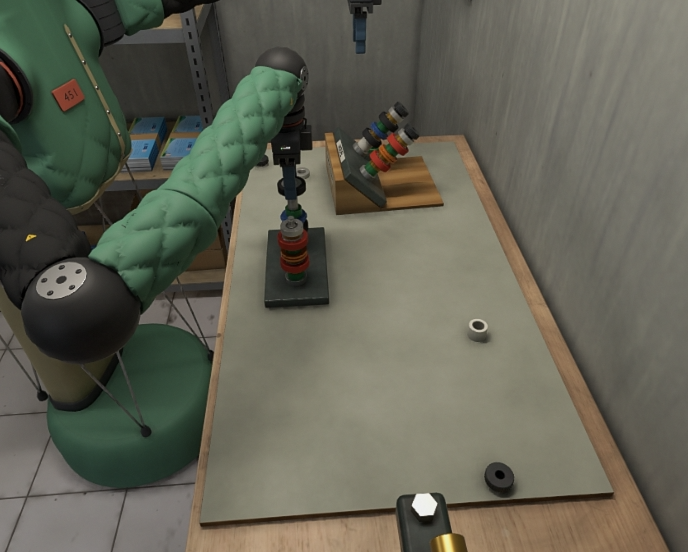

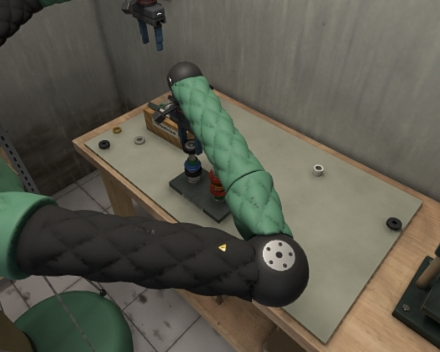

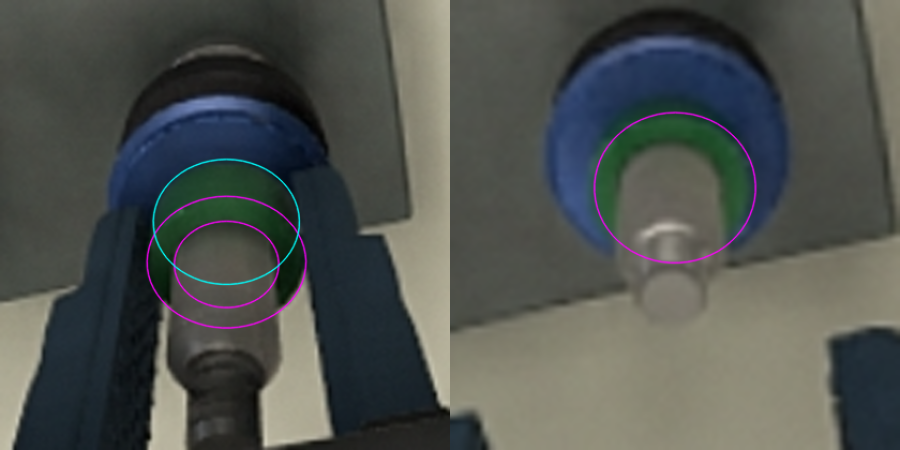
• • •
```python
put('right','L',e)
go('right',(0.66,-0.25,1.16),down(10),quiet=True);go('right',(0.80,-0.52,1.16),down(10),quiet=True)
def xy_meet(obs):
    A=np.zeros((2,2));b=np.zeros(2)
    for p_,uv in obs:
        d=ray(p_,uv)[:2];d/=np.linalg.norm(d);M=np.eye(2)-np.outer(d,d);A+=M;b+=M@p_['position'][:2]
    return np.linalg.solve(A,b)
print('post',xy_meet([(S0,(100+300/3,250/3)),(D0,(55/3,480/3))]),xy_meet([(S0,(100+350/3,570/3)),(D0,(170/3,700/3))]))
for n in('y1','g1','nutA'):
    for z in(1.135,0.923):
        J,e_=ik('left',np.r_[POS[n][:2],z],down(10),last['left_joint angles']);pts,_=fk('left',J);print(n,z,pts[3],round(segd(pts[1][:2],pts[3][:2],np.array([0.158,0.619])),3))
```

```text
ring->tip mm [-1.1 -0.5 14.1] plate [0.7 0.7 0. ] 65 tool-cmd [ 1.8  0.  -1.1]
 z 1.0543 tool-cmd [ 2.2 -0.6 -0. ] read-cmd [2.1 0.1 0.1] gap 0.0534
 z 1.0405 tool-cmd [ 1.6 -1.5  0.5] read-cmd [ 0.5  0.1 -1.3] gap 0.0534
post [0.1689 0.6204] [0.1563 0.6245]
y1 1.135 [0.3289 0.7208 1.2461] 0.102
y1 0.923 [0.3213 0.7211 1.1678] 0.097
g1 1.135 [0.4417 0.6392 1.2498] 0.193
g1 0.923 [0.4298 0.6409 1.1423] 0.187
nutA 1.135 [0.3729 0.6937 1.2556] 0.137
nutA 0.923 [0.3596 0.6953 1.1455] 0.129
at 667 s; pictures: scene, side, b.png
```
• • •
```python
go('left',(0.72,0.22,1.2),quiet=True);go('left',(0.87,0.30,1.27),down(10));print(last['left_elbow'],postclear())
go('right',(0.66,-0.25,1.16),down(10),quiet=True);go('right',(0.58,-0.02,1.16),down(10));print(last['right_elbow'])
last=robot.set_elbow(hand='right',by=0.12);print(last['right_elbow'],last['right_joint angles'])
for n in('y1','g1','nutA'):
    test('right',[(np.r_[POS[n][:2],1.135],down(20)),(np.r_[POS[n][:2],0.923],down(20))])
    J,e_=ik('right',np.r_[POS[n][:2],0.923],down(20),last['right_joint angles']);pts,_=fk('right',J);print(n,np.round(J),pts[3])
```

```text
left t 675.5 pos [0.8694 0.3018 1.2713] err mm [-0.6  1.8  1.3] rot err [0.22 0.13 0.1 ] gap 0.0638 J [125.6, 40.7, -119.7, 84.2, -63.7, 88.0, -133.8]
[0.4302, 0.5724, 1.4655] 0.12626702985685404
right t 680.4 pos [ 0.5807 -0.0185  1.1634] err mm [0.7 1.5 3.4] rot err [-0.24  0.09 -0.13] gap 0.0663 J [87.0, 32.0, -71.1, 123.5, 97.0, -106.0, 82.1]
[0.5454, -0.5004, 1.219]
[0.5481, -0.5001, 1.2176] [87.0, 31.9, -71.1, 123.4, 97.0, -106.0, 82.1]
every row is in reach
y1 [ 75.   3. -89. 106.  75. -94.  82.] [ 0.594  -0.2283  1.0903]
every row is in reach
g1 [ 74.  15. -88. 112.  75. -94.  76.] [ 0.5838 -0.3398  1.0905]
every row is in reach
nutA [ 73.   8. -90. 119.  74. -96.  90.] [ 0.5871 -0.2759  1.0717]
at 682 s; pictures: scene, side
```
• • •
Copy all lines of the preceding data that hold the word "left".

        J,e_=ik('left',np.r_[POS[n][:2],z],down(10),last['left_joint angles']);pts,_=fk('left',J);print(n,z,pts[3],round(segd(pts[1][:2],pts[3][:2],np.array([0.158,0.619])),3))
go('left',(0.72,0.22,1.2),quiet=True);go('left',(0.87,0.30,1.27),down(10));print(last['left_elbow'],postclear())
left t 675.5 pos [0.8694 0.3018 1.2713] err mm [-0.6  1.8  1.3] rot err [0.22 0.13 0.1 ] gap 0.0638 J [125.6, 40.7, -119.7, 84.2, -63.7, 88.0, -133.8]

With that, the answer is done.